© JUNGE FREIHEIT Verlag GmbH & Co. KG www.jungefreiheit.de 16/21 / 16. April 2021

Grüße aus Wien
Anonym Gesicht zeigen
Konrad Weiß

Als Wiener guckt man überrascht auf die Steiermark. Doris Kampus, SPÖ-Politikerin in der steirischen Landesregierung, huldigt im staatlichen ORF einer „im deutschsprachigen Raum einzigartigen“ Errungenschaft ihres Heimatbundeslandes: der Handy-App „Ban Hate“. Zentrale Menüpunkte ebendort: das „Melden von Haßpostings“ und „Zivilcourage nicht nur offline, sondern auch online leben“. 

Auf der Startseite appellieren die Betreiber der Plattform an den Mut ihrer wachsenden Gemeinschaft: „Zeig dein Gesicht gegen Diskriminierung!“ Der Löwenmut der „Melder_innen“ soll aber offenbar nicht überstrapaziert werden, denn weiter unten heißt es beruhigend: „Du brauchst dir bezüglich deiner Anonymität keinerlei Sorgen zu machen.“ Ihr Gesicht brauchen sie also eben gerade nicht zu zeigen, trotz des schneidigen anderslautenden Mottos. Ein Schelm, wer Böses dabei denkt, etwa an das „Zwiedenken“ in George Orwells Roman „1984“. 

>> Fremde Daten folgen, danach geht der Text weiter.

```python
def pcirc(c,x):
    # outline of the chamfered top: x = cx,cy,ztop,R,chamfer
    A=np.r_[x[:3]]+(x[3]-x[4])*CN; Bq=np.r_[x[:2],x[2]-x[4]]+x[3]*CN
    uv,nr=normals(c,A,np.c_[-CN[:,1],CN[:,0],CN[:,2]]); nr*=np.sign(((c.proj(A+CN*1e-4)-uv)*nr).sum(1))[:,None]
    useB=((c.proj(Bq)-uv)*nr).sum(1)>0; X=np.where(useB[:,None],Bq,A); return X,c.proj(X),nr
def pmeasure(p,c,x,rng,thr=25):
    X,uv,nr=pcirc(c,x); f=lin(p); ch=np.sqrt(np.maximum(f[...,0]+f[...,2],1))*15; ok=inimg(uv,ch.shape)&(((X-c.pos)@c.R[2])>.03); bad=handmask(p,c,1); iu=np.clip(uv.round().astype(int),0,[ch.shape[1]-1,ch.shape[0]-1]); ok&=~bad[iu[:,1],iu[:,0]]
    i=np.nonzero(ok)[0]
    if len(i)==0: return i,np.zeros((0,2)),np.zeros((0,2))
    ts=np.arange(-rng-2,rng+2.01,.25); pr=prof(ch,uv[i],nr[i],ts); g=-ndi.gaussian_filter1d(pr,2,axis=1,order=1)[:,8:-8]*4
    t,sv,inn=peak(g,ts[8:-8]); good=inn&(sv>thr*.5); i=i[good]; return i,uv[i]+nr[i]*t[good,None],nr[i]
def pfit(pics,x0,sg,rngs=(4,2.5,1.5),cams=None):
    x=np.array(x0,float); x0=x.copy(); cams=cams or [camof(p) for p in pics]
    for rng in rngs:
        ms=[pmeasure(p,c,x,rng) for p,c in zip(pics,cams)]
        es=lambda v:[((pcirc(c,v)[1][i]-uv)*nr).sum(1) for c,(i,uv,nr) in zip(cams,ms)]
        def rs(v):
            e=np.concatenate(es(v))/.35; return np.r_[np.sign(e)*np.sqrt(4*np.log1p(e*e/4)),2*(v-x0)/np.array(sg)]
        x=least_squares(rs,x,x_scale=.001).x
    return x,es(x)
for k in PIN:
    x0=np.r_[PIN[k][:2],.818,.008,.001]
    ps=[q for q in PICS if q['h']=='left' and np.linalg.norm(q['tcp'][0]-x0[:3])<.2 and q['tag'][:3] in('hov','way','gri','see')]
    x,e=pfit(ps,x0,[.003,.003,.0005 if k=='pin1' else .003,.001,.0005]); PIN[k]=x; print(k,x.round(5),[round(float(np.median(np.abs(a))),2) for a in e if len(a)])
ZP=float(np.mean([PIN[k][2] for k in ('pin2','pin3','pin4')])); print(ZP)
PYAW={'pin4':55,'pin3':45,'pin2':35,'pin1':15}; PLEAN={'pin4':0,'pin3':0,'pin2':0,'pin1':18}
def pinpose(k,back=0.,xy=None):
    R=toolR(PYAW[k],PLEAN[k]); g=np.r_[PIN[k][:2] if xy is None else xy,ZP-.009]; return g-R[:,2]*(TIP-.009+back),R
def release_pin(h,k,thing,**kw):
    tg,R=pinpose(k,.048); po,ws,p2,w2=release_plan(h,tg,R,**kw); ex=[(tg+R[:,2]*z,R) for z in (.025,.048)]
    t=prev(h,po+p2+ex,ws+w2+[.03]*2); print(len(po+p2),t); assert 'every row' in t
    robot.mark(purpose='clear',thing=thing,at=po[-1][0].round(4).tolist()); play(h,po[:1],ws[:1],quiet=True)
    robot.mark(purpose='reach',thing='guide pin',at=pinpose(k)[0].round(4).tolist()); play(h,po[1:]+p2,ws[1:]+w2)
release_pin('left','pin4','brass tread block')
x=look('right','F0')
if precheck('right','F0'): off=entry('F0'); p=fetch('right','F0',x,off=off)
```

Im Fadenkreuz steht hier der Mitbürger, oder gleich der Nachbar.  

Die App richtet sich gegen vermeintliche Haßpostings auf Plattformen wie Twitter oder Instagram; und sie zielt auf Masse ab – also auch auf Beiträge von Lieschen Müller und Otto Normalverbraucher. Im Fadenkreuz steht hier der Mitbürger. Oder womöglich gleich der Nachbar? Unter „Was möchtest du melden?“ finden sich „Beispiele für die bessere Einschätzung beobachteter Beleidigungen“, unter die auch sogenannte „Haßverbrechen“ fallen. „Gedankenverbrechen“ werden bislang noch nicht verfolgt. Die Bundesministerin für Verfassung zeigt aber Interesse an einem republikweiten Ausrollen der App, deren Träger nicht Orwells „Ministerium für Liebe“, sondern die staatlich finanzierte Antidiskriminierungsstelle Steiermark ist. 

In deren „Leitfaden Extremismus“ wird sowohl nach rechts wie auch nach links geblickt: „Rechtsextremismus impliziert die Ablehnung eines demokratischen Rechtsstaates und das Bedürfnis nach einem autoritären oder gar totalitären Regime“, heißt es darin und, den Kommunismus ausdrücklich einschließend: „Linksextremismus ist eine Sammelbezeichnung für Bewegungen, welche die Regeln eines modernen demokratischen Rechtsstaats ablehnen und nach absoluter Freiheit und (sozialer) Gleichheit streben.“ Kommunismus sei also das Streben nach „absoluter Freiheit“. Die Broschüre zitiert hier übrigens den bundesdeutschen Verfassungsschutz. In diesem Sinne: Absolut freie Grüße nach Berlin!